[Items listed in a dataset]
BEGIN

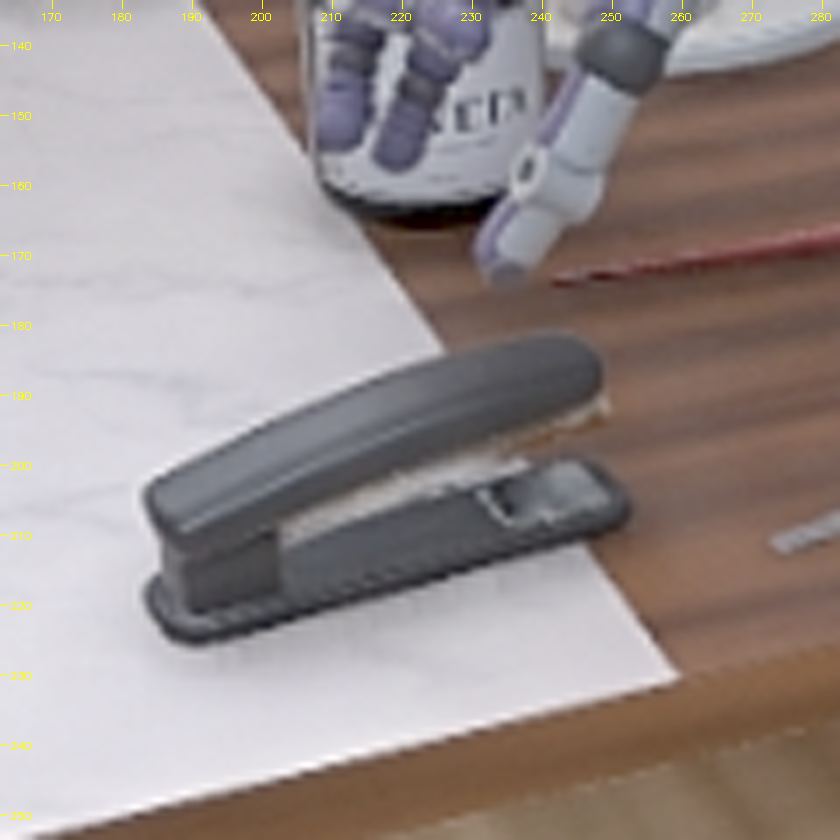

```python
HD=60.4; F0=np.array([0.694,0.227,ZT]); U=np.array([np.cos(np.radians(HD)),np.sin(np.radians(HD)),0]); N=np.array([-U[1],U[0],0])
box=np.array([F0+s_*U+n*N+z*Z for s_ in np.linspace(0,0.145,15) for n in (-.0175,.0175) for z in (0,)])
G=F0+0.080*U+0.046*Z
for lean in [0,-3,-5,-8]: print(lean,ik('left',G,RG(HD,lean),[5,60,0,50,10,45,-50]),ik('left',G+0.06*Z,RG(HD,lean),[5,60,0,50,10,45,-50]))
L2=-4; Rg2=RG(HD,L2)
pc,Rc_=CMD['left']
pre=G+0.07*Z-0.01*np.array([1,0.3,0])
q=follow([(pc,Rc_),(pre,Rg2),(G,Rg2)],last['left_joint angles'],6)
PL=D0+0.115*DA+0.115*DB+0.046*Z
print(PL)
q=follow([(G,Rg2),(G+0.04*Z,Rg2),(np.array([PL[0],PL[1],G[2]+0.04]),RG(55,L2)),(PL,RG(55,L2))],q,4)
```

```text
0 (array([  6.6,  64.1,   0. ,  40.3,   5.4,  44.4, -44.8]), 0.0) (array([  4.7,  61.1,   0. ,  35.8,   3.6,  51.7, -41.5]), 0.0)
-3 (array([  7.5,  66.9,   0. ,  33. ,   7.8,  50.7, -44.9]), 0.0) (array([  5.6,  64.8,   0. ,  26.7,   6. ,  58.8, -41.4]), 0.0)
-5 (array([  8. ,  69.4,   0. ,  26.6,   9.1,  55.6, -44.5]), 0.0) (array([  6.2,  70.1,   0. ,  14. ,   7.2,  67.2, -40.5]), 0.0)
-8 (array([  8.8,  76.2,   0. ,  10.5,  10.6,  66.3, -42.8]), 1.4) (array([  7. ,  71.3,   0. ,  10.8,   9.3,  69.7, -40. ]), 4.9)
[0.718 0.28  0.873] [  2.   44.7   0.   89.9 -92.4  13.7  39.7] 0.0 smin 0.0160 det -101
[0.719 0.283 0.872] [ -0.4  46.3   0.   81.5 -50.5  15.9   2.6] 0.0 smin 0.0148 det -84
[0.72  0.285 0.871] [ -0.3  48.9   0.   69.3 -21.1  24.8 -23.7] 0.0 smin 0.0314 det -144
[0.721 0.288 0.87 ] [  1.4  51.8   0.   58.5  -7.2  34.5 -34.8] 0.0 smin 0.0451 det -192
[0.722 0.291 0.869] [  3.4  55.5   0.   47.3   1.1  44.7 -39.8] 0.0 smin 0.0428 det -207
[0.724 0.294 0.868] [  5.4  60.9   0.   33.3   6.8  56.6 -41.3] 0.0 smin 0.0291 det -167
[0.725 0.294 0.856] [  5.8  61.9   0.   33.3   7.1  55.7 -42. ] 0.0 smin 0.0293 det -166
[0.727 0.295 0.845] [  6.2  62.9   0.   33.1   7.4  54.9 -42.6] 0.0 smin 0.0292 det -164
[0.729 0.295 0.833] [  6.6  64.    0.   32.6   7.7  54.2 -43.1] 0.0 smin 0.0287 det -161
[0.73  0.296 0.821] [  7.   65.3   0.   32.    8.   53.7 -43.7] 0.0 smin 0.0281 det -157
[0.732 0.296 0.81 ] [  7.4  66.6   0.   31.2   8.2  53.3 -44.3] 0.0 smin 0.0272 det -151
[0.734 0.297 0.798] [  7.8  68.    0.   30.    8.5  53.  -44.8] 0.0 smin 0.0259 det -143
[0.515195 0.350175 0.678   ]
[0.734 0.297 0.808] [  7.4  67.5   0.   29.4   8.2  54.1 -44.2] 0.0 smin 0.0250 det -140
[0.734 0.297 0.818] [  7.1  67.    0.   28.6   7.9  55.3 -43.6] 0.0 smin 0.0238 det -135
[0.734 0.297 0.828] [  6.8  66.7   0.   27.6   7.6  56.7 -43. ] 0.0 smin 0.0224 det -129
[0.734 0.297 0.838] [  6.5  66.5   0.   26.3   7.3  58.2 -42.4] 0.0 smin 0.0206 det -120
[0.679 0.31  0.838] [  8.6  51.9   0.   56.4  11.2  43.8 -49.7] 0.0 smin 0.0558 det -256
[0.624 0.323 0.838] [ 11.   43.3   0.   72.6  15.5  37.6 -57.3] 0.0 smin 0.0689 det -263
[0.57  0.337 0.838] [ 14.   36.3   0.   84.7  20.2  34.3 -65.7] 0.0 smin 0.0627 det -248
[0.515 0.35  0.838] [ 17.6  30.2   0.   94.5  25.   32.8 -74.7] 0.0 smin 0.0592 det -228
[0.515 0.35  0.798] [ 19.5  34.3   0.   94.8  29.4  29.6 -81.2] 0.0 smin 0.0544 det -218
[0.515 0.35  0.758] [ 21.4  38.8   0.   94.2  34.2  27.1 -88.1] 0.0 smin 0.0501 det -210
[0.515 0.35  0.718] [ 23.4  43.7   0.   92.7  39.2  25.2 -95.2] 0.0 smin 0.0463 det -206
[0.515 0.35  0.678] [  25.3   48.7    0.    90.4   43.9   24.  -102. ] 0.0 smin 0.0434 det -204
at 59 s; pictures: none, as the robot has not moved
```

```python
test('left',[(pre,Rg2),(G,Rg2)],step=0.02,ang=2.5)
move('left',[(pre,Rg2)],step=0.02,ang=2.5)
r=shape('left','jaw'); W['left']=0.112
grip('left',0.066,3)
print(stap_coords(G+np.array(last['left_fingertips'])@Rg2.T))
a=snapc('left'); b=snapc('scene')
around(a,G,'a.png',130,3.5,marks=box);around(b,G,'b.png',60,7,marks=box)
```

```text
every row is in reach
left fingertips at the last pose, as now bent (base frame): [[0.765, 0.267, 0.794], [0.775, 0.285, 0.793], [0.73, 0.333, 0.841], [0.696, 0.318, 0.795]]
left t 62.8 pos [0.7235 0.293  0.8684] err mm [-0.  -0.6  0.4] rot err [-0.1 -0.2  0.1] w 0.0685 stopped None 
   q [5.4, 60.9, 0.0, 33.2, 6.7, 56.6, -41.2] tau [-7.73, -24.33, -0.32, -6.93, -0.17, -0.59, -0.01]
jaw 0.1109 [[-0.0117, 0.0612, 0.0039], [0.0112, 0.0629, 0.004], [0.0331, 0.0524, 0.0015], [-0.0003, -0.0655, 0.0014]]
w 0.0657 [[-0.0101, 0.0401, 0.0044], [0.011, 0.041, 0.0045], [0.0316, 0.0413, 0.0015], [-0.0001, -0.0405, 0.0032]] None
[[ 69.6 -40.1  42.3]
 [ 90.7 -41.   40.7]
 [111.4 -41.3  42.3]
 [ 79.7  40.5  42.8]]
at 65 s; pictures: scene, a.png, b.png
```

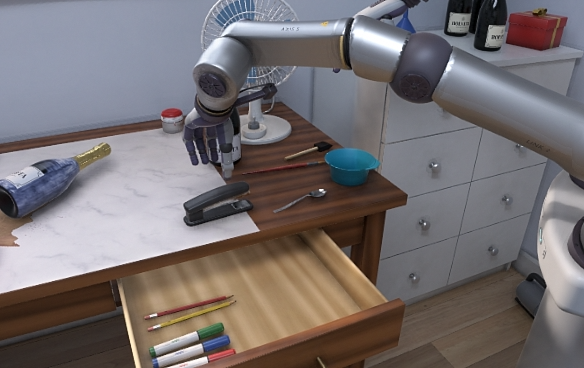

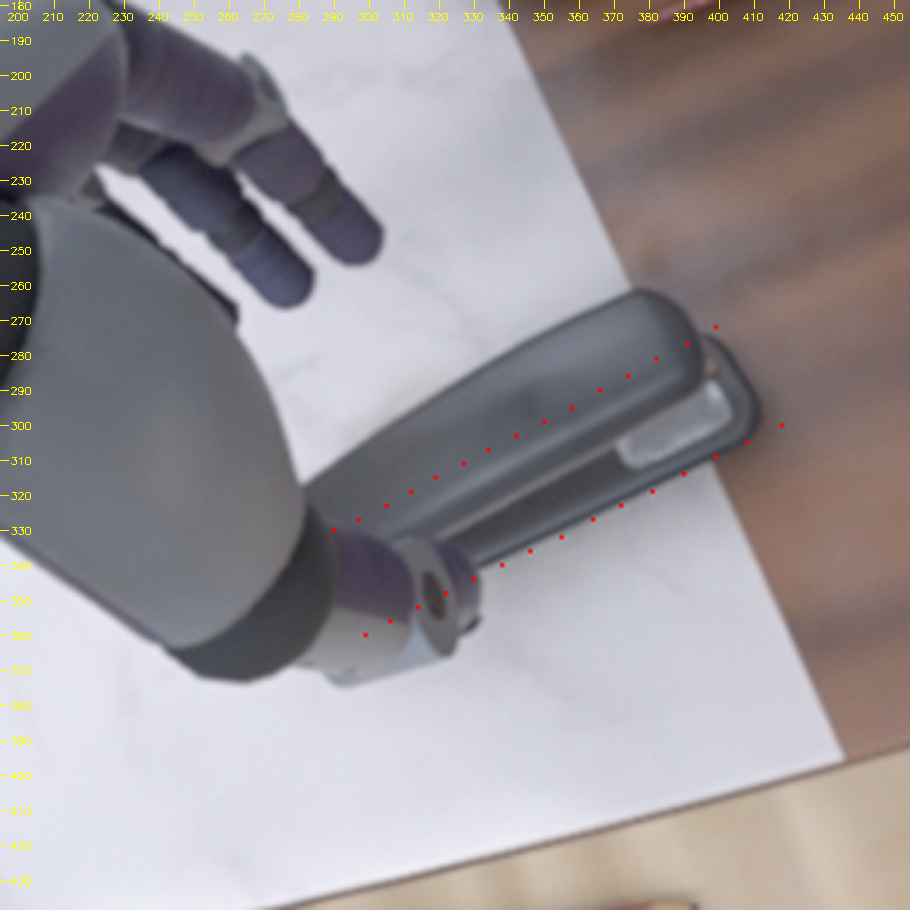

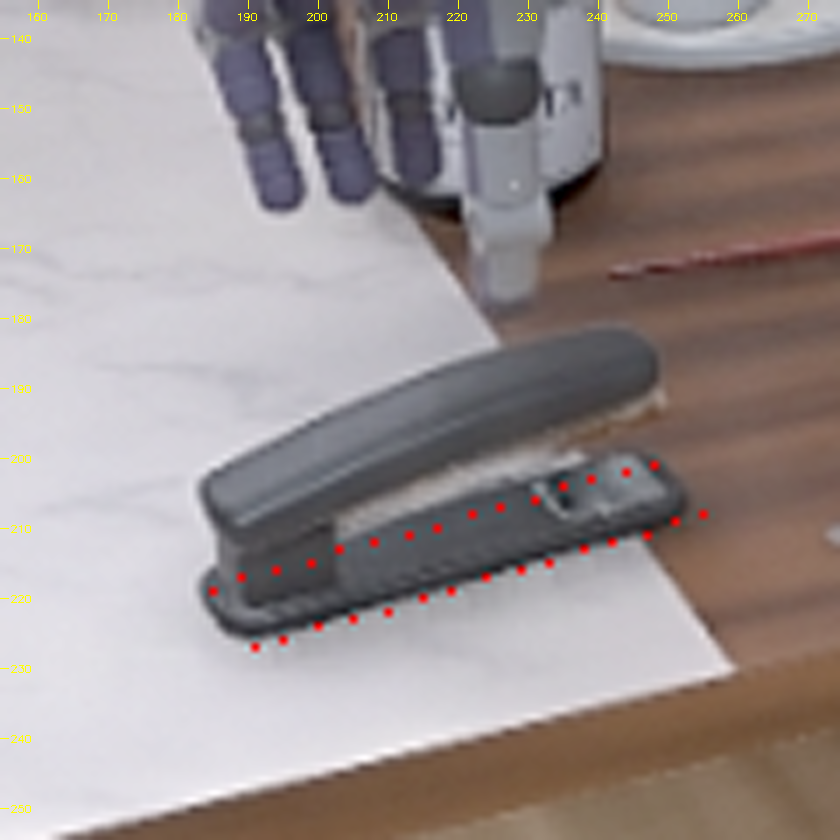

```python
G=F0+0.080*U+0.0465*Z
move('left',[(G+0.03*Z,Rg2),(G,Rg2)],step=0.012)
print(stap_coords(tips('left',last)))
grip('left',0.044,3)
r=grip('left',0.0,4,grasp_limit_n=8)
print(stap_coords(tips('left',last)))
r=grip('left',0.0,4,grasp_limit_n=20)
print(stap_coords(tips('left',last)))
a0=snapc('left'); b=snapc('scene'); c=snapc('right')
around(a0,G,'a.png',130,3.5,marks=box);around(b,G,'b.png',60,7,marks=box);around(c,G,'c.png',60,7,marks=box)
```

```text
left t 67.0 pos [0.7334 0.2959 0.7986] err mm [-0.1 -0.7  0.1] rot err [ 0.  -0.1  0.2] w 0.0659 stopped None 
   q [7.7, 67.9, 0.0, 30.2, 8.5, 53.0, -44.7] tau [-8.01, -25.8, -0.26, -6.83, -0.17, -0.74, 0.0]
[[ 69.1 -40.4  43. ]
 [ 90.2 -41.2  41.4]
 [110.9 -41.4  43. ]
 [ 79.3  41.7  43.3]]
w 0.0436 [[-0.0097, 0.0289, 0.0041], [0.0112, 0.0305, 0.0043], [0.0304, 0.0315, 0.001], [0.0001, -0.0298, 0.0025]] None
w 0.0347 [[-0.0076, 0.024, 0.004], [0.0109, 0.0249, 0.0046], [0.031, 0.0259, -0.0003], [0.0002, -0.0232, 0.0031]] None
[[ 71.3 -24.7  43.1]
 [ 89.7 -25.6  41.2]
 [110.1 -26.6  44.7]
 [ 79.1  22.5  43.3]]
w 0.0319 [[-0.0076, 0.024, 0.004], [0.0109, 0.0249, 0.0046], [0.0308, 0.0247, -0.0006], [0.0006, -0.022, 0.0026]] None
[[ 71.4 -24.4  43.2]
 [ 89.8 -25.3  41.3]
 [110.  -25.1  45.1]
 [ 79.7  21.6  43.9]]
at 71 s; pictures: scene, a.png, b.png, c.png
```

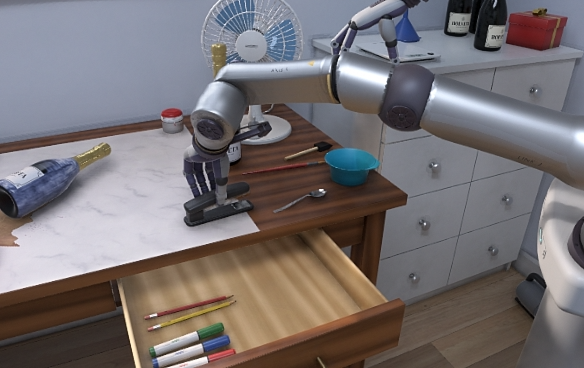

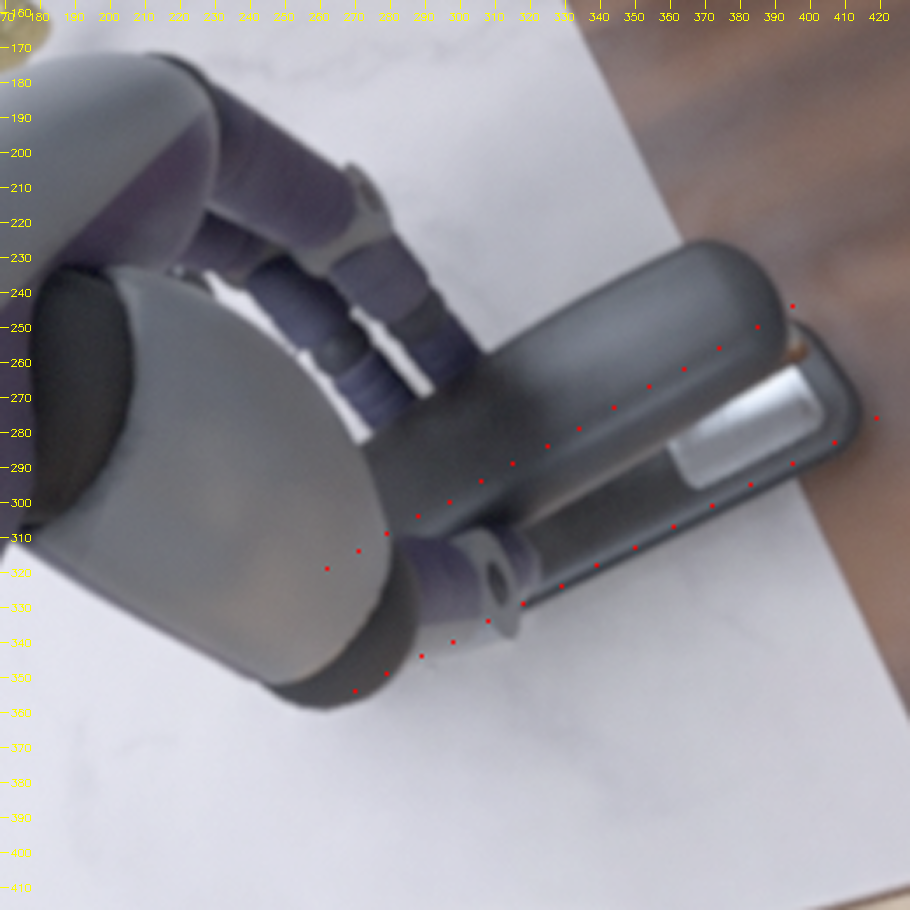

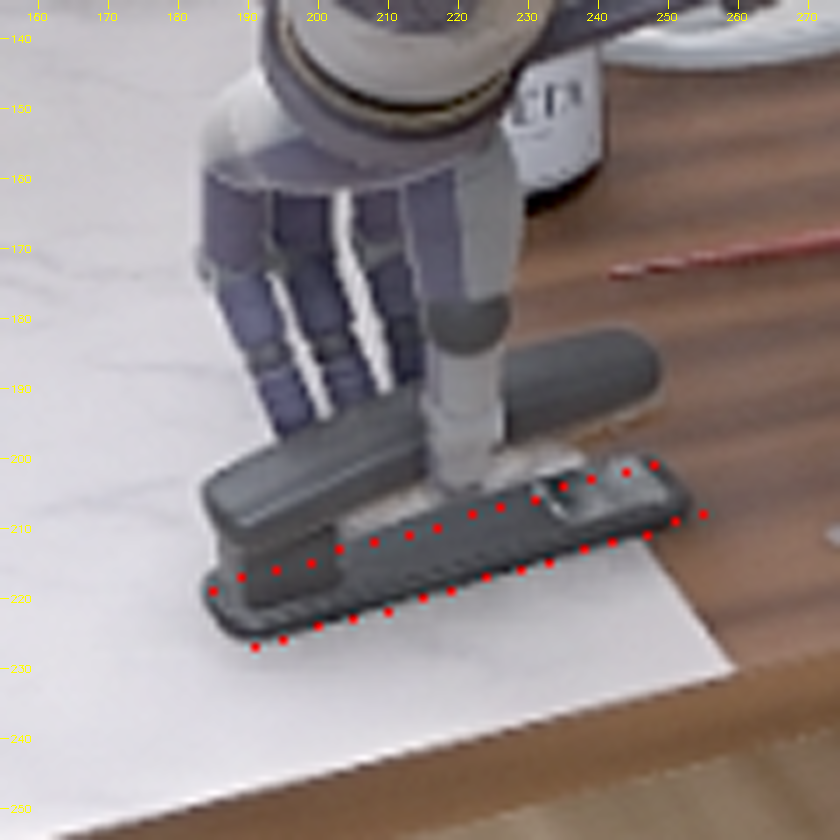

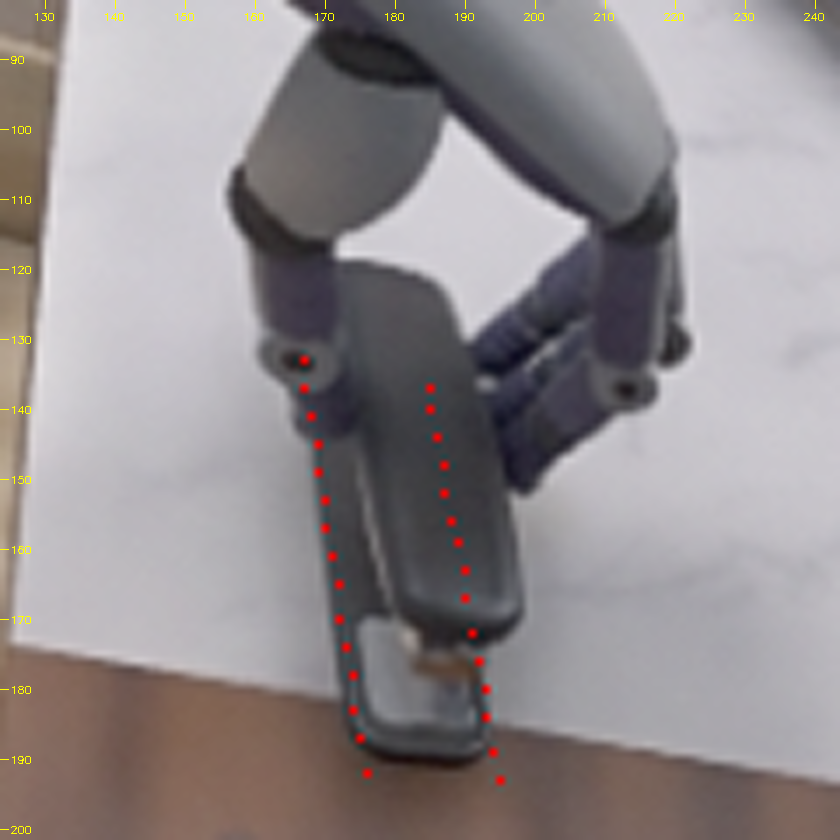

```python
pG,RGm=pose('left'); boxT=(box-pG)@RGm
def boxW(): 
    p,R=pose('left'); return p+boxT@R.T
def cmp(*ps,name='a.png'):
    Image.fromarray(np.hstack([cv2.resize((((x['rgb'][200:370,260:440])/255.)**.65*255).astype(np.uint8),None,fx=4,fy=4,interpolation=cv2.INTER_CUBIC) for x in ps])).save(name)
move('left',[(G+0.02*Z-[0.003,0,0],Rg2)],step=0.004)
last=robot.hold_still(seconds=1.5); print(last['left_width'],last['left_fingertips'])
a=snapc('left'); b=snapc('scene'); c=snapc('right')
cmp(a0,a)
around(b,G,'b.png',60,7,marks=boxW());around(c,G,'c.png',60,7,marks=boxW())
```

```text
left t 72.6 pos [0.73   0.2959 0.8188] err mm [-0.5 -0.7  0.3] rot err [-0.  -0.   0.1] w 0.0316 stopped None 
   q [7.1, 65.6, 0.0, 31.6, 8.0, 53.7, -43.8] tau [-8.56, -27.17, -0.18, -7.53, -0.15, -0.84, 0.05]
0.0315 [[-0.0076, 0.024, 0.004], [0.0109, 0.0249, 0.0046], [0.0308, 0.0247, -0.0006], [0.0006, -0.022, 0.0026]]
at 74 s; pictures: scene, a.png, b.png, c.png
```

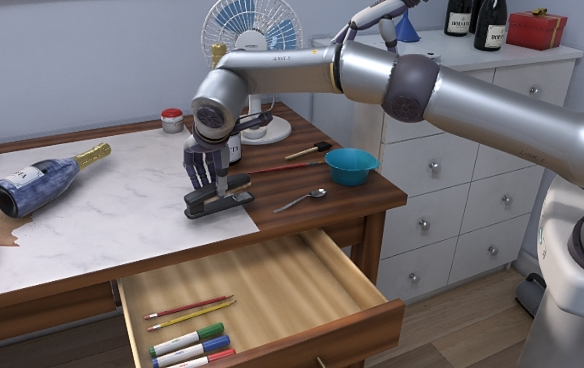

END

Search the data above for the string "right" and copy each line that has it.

a0=snapc('left'); b=snapc('scene'); c=snapc('right')
a=snapc('left'); b=snapc('scene'); c=snapc('right')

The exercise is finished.